一方、番組はオダネルの使っていたカメラを特定。単焦点のそのレンズがどういう画角で撮影したのかを3Dコンピュータを使って割り出し、撮影地点と撮影時の天気(フラッシュを焚いたと思われることから)を割り出す。更に少年の足元にある電線のようなものを、鉄道の信号用ケーブルと特定し、国鉄長崎本線沿線の長崎駅寄り、という地名まで探り当てることが出来る。さらに写真が撮られたと推察される場所には当時焼き場があったこと、加えてその地区には戦後、戦争孤児、被爆孤児を保護した養護施設があったことまで分かってくる。

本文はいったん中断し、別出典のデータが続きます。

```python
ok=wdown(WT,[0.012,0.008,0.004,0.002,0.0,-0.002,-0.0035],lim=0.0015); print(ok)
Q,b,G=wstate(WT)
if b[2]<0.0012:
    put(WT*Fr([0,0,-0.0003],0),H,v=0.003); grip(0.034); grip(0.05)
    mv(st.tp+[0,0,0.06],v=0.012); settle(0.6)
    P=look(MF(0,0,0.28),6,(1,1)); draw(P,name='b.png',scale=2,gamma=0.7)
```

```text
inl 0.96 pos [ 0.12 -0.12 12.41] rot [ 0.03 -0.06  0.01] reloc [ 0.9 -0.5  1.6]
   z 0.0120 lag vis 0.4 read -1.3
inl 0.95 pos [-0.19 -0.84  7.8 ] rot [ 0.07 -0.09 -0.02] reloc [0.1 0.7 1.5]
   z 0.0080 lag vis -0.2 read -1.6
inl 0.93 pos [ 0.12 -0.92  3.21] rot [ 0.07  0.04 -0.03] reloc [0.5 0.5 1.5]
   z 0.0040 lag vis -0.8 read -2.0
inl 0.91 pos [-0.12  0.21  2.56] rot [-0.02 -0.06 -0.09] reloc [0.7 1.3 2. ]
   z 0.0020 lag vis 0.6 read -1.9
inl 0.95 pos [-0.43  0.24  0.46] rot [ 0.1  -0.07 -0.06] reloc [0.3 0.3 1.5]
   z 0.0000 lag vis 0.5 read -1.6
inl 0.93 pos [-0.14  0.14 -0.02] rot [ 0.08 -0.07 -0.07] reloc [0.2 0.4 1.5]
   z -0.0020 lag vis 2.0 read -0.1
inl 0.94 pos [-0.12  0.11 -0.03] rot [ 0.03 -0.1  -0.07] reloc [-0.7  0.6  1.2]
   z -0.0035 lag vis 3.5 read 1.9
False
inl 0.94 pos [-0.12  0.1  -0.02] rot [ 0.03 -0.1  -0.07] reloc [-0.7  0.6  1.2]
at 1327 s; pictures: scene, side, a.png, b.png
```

番組は少年の写真を追う過程から、当時その養護施設で育った人物にインタビュー。当時の悲惨な状況の証言を得る事に成功した。(特に銭田さんの言葉、妹の死に対する涙が印象的だった)あの焼き場に立つ少年もこの施設にいたのだろうか。記録はないという。米軍カメラマンは軍務としての占領の様子や日本の軍備解体の様子を記録していたはず。その彼がなぜ少年を撮影したのか。127枚の写真を検証すると、長崎に行った時点から被写体に少年らの写真が多くなることを突き止める。そしてオダネル(故人)がかつて「アメリカ国民の間には原爆投下が多くの米国人や日本人を救ったという意見があるのは承知している。だが、原爆は何の役にも立たなかった。多くの市民を虐殺しただけだ」と語る証言を手に入れる。現場を訪れ悲惨な状況を目の当たりにした人だけが語ることが出来る重い言葉であろう。

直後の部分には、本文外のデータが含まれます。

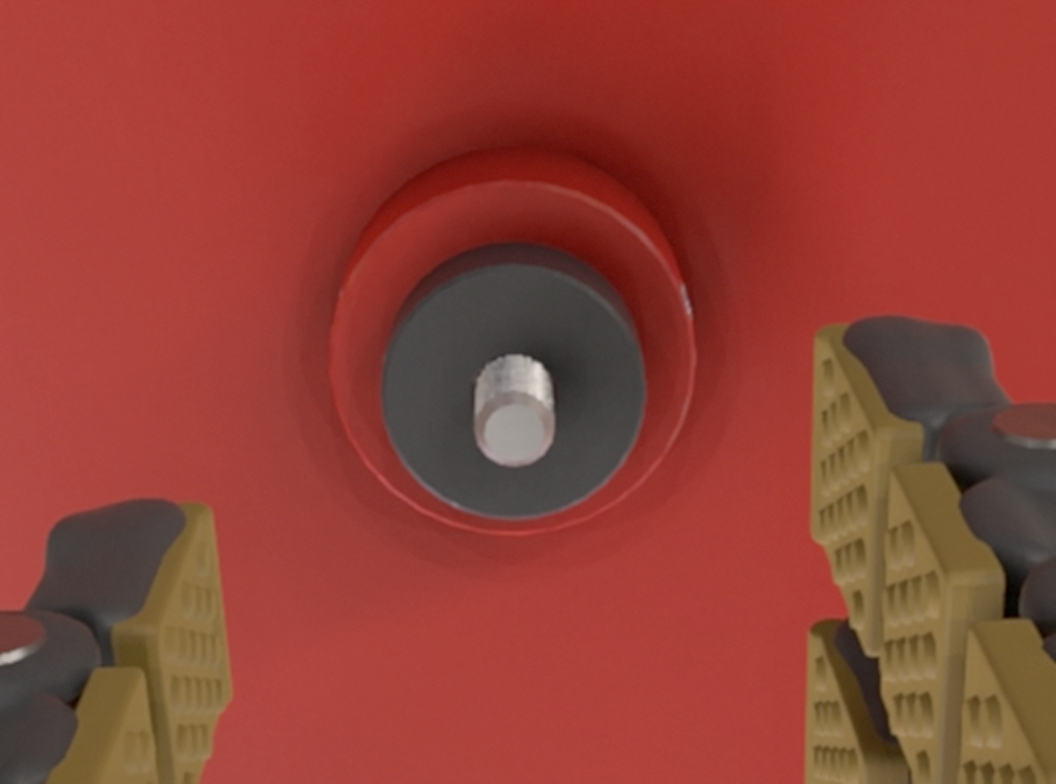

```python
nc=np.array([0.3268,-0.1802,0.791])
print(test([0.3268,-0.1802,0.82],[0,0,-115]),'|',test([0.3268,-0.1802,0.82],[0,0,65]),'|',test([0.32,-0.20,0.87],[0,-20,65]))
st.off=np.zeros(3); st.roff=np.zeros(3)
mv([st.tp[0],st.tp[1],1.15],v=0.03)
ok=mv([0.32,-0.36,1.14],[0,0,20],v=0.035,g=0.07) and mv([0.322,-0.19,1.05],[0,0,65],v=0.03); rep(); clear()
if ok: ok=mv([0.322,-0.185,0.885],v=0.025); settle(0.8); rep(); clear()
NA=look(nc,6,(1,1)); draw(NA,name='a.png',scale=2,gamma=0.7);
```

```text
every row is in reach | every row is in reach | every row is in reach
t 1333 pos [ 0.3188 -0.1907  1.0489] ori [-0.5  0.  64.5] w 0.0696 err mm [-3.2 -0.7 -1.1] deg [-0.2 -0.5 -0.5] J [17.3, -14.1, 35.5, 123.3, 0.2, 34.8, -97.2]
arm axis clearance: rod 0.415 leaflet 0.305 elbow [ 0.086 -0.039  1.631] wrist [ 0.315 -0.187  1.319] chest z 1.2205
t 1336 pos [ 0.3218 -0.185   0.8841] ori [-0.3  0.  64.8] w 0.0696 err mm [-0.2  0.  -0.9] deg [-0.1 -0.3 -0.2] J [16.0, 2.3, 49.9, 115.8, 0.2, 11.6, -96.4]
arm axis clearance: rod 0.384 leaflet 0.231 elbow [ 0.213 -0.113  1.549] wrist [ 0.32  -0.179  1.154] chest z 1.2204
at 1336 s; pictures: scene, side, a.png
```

「焼き場に立つ少年」は、亡くなった弟を背中に背負い、焼き場で順番を待つ。唇を一直線に噛み締め気をつけをする表情は、自分以外に弟を弔う人もなく、親兄弟もみな爆死しいなくなり明日からの生活について決心をした幼い決意が表れている。番組で証言した当時を知る被爆者は、当時の少年は皆このように生きるのに必死だった、緊張していなければ生きていけなかったと語る。また撮影者オダネルも帰国後の手記「トランクの中の日本」で、この少年の火葬に臨む様子を書き記している。(いつどこでとは書かれていない)

長崎放送局が3年がかりで取材したこの番組は、最新科学を駆使しつつも、足で稼ぐ地道な取材も重ねて、一枚の写真の後ろにある「戦争の悲惨さ」を具体的にあぶり出すことに成功していた。労作であり、力作だった。そしてそれらを制作したのが若手の報道マンであったのも貴重なことだ。先述のように当時を知る人はいつまでも生きていない。報道メディアは今のうちに戦争の実態を記録し、次に繋げる作業をしていかなければならない。

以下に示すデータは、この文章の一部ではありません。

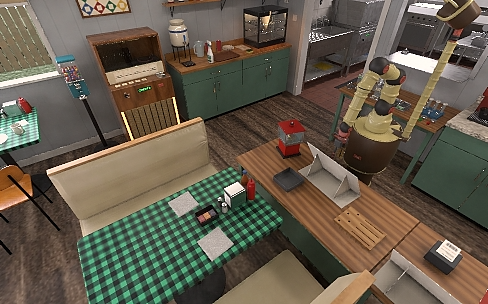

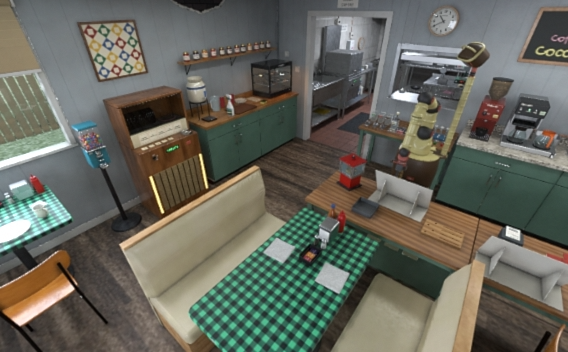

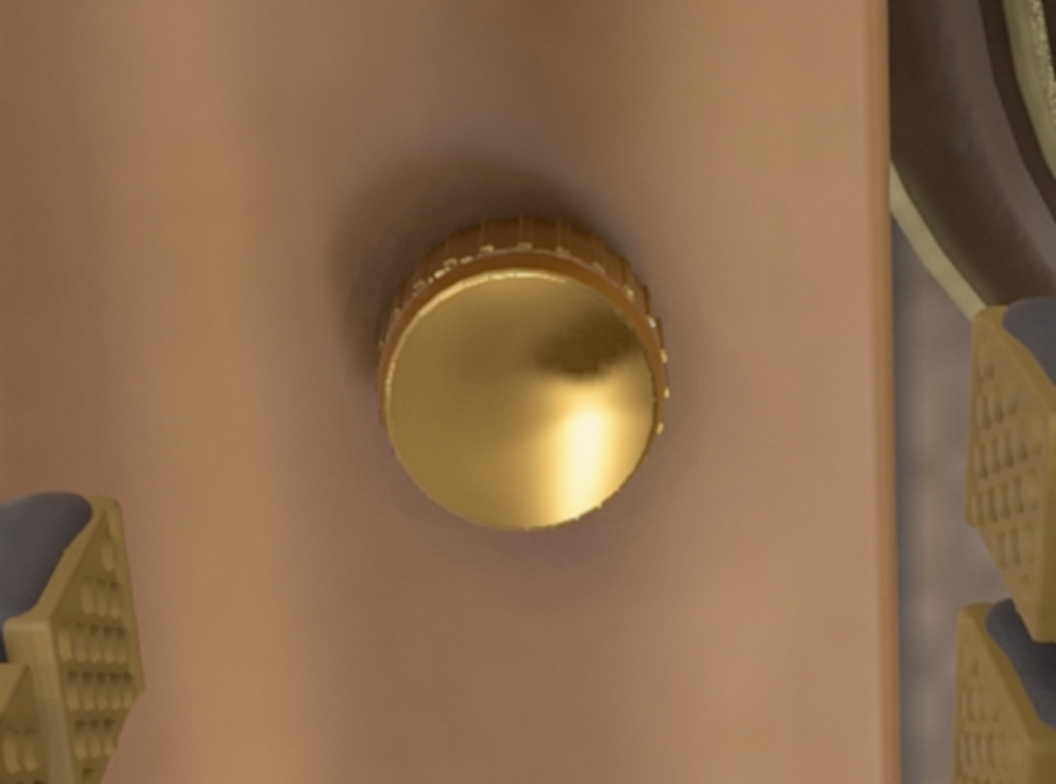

番組は以下のようなコメントで締めくくられる。「弟の遺体を背負い唇をかみしめる少年の姿は、戦争に最も翻弄されるのは誰なのか静かに問いかけています」。

今回敢えて全国放送されたNHK長崎放送局の作品を取り上げてみた。ローカルならではの視点と息の長い取材に着目したからだ。福岡放送局による西鉄電車銃撃事件もそうだった。長崎に本社を置く民放各社も同様なスタンスで日々取材にあたっているのだろう。戦争は広島や長崎だけで起きたのではない。このエリアでも原爆模擬爆弾(パンプキン)の投下や名古屋城爆撃、終戦間際の地方爆撃、「震洋」や「桜花」の事、戦争と自然災害などなど取り上げるべき、語り継がなくてはならない事象がたくさんあるはずだ。日々の報道ショーも大事だろう。一方でメディアとして語り継がなくてはならない事に対する取材も是非粘り強く続けてほしい。戦争だけではなく、災害や事件についても風化させてはならないと覚悟したらそれなりの覚悟を決めて番組を作り続けてほしいのだ。(KING)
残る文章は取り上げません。